A good starting point for describing the type of water suited to liquid chromatography applications is to look at the specification for ASTM Type 1 Reagent grade water. We often exceed this requirement for chromatography applications as several unspecified items such as nitrates and other chemicals present may have a negative effect on our analysis methods.

How does the grade of water affect our chromatography? The grade specified often dictates the amount of organics, bacteria, particulate, residues and overall absorbance the water will have. For example.

(1) Organics: High levels of T.O.C. can accumulate on the particles, inside the pores, or bind to active sites on the support inside the column causing a loss of resolution or sensitivity. *Lower T.O.C. levels are desirable.

(2) Bacteria: Microorganisms can contaminate the buffer solutions used causing ghost peaks, column fouling and the release of additional foreign organic matter into the system. This can result in clogs, ghost peaks, poor reproducibility or loss of resolution and/or sensitivity. *The water should be filtered through a 0.2 micron filter before use. Refrigerate solutions for no more than 3 days to slow growth, then dispose of the solutions.

(3) UV absorbance: High background or interfering ions which absorb can raise the baseline and noise levels seen, decreasing the total dynamic range. *Again, the lowest values, esp. at 200nm, are desirable.

A few of the general requirements for HPLC grade ultrapure Type 1 water can be stated as follows:

   Resistivity :         > 18 MΩ•cm at 25.0 C
   T.O.C. :              < 5 ppb
   UV cutoff :          190nm (as low in absorbance as possible!)
   Filtered :             0.2 micron Filter

*Some suppliers will also specify residue after evaporation (usually < 2 ppm); Trace metal analysis; Optical properties at specified wavelengths and other information. If purchasing by the bottle, request a copy of the lot certification sheet for the water so you can compare the measured values to other products.

Generating your own in-house, reverse osmosis (RO) ultra pure water from potable tap water is one of the best ways to insure you have high quality water for your LC methods. These systems pre-filter the water to remove large particulates then typically use UV lamps and/or multiple resin cartridges to remove the maximum amount of T.O.C.'s from the water plus many trace metals before finally filtering the water through a 0.2 micron membrane as a final polishing step. Various types of systems can be purchased, but for HPLC or LC-MS applications, it is critical that you select a system that provides ultra pure water suitable for your applications. Periodic maintenance of the filter cartridges and monitoring of the main water supply source is critical to their operation (some "tap" water sources may require pre-treatement). *"Water On Demand" systems such as these provide fresh clean water on demand so there is no need to be concerned with storage issues. A number of different vendors offer these lab grade systems for HPLC and LC/MS applications and you can contact them (e.g. Millipore/Sigma Milli-Q® brand) to determine which system will provide you with the volume and quality of water which is appropriate for your application(s).

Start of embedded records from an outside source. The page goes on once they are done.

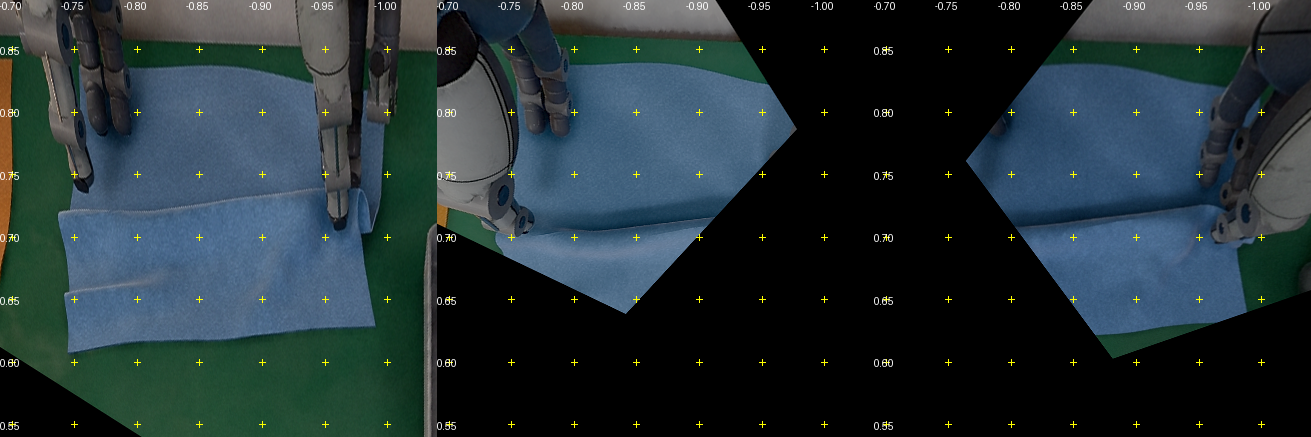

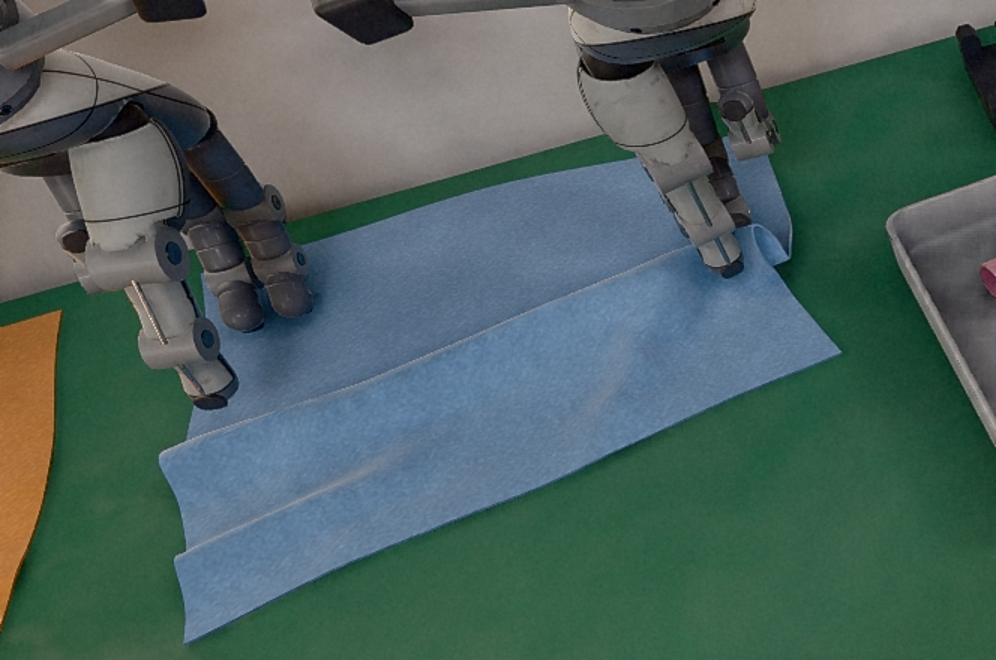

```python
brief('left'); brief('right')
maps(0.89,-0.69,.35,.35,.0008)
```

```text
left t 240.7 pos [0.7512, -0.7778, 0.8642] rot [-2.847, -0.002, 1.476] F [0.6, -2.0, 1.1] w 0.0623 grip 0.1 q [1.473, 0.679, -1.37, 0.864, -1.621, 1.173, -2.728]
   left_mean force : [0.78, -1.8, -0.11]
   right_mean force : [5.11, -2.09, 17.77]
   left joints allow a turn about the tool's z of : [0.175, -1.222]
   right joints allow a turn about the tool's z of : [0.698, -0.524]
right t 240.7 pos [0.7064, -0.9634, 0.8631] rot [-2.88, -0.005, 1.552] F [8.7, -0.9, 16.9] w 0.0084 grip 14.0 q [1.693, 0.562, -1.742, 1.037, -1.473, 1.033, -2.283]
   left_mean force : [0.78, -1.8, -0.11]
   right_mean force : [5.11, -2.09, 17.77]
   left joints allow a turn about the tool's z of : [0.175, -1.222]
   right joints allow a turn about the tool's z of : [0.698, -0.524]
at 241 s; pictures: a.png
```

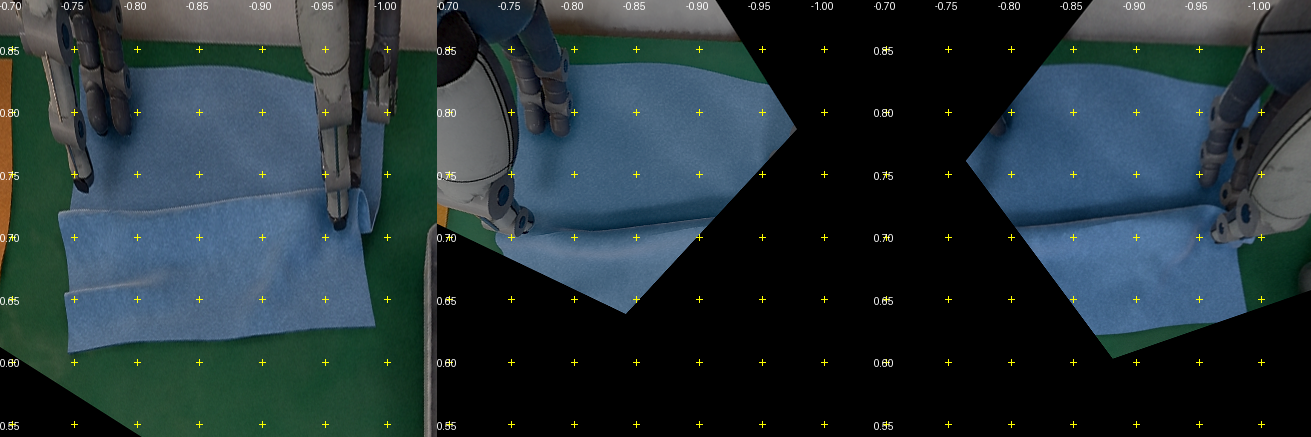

If you do not have access to an in-house reverse osmosis system, then purchasing HPLC or LC/MS grade water in glass bottles may be another option. A hint, before opening and using them,  clean the outside of bottles of all dust. Date the bottles when you first open them. Bacteria will start to grow once the bottle has been opened. The glass will also slowly leach ions (i.e. Sodium) over time into the water so it is best to use the water quickly.

Never underestimate how the quality of the water you use to perform chromatography can change the results seen in your methods. Water quality is just as critical as any other component in your system so be sure and take the time to monitor it just like you do to any other part of the system.